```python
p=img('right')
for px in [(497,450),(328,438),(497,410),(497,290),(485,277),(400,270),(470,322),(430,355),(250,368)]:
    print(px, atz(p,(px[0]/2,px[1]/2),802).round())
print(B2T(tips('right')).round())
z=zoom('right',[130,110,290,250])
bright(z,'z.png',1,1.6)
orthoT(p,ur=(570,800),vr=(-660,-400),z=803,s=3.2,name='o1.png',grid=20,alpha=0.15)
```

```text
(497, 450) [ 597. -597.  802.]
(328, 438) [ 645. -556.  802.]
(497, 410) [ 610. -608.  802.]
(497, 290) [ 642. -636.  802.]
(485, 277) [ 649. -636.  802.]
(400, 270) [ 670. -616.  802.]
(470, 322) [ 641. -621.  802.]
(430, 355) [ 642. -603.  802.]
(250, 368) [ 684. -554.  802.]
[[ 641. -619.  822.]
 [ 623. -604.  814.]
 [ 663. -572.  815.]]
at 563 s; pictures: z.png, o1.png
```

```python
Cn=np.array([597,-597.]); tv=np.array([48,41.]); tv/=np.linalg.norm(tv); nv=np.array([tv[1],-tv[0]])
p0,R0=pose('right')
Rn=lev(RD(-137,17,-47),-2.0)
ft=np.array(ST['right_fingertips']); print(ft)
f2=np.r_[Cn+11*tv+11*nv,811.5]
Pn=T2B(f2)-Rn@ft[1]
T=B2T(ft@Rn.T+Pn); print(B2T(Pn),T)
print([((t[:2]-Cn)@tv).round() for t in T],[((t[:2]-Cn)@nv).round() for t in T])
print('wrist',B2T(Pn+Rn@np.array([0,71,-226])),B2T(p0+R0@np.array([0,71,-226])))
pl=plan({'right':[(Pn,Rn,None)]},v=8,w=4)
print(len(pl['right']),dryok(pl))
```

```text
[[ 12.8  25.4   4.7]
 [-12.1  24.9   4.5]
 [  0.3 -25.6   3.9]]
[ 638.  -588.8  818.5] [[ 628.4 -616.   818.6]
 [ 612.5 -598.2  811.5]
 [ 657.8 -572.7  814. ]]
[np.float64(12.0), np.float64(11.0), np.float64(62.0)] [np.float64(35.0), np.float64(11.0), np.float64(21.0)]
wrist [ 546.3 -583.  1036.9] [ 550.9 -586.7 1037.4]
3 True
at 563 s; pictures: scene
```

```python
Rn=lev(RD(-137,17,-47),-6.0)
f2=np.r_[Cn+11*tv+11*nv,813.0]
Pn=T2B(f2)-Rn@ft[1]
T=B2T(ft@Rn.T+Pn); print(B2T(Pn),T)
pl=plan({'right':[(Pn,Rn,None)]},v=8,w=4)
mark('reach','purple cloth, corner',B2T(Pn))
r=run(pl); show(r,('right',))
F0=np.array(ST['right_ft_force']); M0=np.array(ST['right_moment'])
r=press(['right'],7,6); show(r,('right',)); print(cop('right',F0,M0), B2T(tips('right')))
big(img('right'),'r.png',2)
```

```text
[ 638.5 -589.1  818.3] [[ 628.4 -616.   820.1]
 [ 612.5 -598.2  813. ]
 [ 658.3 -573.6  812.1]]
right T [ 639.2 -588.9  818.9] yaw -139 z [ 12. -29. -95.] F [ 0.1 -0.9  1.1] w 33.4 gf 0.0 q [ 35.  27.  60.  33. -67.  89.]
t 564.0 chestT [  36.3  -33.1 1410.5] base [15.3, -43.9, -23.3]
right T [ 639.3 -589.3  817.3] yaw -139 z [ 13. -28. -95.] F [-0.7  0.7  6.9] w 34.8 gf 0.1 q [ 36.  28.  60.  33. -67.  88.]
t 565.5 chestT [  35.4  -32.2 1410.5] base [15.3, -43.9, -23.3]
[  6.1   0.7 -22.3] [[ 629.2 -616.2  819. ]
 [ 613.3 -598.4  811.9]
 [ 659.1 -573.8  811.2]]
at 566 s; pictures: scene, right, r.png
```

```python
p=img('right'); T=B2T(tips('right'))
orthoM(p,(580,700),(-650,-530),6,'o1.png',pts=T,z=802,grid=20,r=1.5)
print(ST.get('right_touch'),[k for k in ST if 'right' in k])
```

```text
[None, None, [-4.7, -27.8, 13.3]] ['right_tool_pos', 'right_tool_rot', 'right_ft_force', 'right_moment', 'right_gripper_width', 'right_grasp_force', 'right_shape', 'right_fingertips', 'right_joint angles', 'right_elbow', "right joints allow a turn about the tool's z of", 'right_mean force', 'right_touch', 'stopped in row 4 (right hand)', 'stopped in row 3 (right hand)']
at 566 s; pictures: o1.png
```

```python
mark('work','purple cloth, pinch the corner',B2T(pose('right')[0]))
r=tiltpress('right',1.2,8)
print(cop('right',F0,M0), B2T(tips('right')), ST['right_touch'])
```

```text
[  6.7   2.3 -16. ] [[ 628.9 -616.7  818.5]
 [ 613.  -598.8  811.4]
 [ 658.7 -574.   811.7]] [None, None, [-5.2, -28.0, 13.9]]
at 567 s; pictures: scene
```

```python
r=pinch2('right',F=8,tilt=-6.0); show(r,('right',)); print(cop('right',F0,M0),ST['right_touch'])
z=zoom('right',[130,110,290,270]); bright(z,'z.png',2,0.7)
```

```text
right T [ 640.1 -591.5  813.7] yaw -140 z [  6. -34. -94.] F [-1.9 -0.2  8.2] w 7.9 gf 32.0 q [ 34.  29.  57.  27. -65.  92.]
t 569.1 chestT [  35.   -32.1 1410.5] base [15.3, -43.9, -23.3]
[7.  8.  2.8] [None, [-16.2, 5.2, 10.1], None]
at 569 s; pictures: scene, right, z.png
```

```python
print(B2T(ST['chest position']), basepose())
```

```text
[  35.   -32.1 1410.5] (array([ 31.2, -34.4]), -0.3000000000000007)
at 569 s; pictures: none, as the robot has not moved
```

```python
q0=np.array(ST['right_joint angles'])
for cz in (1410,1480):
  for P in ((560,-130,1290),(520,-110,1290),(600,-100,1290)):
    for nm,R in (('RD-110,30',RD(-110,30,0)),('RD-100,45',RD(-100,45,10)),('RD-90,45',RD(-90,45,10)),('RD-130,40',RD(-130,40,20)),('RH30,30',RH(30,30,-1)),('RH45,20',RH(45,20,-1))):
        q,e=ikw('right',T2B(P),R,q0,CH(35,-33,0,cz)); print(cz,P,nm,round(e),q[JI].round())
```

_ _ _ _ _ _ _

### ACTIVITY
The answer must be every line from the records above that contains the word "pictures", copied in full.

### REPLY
at 563 s; pictures: z.png, o1.png
at 563 s; pictures: scene
at 566 s; pictures: scene, right, r.png
at 566 s; pictures: o1.png
at 567 s; pictures: scene
at 569 s; pictures: scene, right, z.png
at 569 s; pictures: none, as the robot has not moved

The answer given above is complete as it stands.